We expect distressed credit strategies to benefit from a growing pipeline of restructuring opportunities as the year progresses. Even following their latest spike, credit spreads have remained close to their tight pre-pandemic levels across both the US and European markets, especially in large-cap names. For mid-cap corporates, any shift in rates or liquidity as wage pressure tightens margins could release a tightly coiled spring. Although the trend remains in its infancy, 2022 may provide a good entry point for patient investors with the skillset to sort through and renegotiate the market’s abundance of light covenant agreements.

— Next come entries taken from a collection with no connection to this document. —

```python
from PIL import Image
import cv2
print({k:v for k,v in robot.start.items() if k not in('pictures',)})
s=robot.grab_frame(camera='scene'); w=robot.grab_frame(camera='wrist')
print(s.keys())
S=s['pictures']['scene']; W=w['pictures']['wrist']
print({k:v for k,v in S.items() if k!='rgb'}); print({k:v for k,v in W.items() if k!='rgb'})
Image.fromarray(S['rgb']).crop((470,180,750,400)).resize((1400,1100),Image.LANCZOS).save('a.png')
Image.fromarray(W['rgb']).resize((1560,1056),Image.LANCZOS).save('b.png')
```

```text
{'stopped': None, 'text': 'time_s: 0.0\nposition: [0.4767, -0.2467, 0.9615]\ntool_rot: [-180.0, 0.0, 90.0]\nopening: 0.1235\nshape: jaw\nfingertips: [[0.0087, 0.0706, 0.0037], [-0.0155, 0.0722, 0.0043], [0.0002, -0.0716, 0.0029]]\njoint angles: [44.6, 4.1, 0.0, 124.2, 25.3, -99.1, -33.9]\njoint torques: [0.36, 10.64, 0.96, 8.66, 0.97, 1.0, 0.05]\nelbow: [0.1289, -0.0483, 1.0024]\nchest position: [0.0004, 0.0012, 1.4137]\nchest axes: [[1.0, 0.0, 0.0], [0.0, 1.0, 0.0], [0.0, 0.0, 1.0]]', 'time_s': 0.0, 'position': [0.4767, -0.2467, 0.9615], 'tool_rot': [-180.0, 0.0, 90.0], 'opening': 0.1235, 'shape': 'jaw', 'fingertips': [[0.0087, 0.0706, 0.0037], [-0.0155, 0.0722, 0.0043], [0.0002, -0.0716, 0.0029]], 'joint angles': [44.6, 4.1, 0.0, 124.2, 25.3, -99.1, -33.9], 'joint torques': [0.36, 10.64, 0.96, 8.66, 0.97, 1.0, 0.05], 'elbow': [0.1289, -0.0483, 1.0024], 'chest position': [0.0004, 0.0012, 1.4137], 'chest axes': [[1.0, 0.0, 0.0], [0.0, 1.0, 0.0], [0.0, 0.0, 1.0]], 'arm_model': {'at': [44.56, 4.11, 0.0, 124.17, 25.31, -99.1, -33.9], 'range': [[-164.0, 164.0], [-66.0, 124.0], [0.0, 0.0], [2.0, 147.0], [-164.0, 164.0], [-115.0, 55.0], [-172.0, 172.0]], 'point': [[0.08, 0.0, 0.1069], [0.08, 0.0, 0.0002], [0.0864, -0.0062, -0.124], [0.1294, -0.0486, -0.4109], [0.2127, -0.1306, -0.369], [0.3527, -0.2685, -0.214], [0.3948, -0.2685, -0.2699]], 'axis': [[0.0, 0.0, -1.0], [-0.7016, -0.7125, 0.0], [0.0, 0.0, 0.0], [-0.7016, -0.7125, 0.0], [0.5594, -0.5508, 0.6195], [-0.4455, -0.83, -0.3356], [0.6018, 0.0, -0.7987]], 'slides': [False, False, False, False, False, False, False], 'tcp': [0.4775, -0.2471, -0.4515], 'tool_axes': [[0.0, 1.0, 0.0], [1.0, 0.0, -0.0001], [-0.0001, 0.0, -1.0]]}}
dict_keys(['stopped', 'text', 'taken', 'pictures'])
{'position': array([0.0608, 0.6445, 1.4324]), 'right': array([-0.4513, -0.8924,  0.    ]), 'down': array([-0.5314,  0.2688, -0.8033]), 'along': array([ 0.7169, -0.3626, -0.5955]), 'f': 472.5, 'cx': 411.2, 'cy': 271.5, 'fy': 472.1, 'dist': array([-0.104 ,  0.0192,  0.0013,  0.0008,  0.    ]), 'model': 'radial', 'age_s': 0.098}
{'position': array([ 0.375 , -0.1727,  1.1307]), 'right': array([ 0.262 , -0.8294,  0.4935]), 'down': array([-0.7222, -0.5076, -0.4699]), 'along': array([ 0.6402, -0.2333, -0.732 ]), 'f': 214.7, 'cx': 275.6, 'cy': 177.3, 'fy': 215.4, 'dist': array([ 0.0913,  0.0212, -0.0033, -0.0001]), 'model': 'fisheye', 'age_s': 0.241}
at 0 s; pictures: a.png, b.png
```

For equity long-short strategies, December and January’s growth/value rotation marked the end of the ‘re-opening trade’ that followed the ‘work-from-home trade’ of the prior year. The broad top-down themes that will heavily influence other strategies are less likely to determine the positioning of equity long-short managers overall – aside from the diminishing risk of a new, virulent COVID variant. Instead, we see a return to idiosyncratic factors as being drivers of equity returns. As a result, we favour specialist equity managers with stock-specific short books whose fundamental bottom-up approach, lower market net exposures and constrained levels of leverage give them the staying power to hold positions through periods of higher volatility. The market environment should increasingly favour those able to hold short positions as central banks progressively pare back excess liquidity and people return to work. 

We continue to favour Asia-based managers focused on niche domestic industries with relatively less exposure to global trade, given that rising geopolitical risks are bleeding into markets. A volatile but less thematically imbalanced market is likely to provide a further tailwind to diversified multi-manager platforms and quantitative equity market neutral strategies.

To thrive in 2022 – a year of transition both from the pandemic and a negative rate environment – will, as ever, require effective risk and asset-liability management. But it also demands a set of underlying strategies that benefit from the resulting heightened volatility. These are likely to be the same strategies that faced the most challenging time in the low volatility, pre-pandemic years leading up to 2019, which is to say, arbitrage strategies.